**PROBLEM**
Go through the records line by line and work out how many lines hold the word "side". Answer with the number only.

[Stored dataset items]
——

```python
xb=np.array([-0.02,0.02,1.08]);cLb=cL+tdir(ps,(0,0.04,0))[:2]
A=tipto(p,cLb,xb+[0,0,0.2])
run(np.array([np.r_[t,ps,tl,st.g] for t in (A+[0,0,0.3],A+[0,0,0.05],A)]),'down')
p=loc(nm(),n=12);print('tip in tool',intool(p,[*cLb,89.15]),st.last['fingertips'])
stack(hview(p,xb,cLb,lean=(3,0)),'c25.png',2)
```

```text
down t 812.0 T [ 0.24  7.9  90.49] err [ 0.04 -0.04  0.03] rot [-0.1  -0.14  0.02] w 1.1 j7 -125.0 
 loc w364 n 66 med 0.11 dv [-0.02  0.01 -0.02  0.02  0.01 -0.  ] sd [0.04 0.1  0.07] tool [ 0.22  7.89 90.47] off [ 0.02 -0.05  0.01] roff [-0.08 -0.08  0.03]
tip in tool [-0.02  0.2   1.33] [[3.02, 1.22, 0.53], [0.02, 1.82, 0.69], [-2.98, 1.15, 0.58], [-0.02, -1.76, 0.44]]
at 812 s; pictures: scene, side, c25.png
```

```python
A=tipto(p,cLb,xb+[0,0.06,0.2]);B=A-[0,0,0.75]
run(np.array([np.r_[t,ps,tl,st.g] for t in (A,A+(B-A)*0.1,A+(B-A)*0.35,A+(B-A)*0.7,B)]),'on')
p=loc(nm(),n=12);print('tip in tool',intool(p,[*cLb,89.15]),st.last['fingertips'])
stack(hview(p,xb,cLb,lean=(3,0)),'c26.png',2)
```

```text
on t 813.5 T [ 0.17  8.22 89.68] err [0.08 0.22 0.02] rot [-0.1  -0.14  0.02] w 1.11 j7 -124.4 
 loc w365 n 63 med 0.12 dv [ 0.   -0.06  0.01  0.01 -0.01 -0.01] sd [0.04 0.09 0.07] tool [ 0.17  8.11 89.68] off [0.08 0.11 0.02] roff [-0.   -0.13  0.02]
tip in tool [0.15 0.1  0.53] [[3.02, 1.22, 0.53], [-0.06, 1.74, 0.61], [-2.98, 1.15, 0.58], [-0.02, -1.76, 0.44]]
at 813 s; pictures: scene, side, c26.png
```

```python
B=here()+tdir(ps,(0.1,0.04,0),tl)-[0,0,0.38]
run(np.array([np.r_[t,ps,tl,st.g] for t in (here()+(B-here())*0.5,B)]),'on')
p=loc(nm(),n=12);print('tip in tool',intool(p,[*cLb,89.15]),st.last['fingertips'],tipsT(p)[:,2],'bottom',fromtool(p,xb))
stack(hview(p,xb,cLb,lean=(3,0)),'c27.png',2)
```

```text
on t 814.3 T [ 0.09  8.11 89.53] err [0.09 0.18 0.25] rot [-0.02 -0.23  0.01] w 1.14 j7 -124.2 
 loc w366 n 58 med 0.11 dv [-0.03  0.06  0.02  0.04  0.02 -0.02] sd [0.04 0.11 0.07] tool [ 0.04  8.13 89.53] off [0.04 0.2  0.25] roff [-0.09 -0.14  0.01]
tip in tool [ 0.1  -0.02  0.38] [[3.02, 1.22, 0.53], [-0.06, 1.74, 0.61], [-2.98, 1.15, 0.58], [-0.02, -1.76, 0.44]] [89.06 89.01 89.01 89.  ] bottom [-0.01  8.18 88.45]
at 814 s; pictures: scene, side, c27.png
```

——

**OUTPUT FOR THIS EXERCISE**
3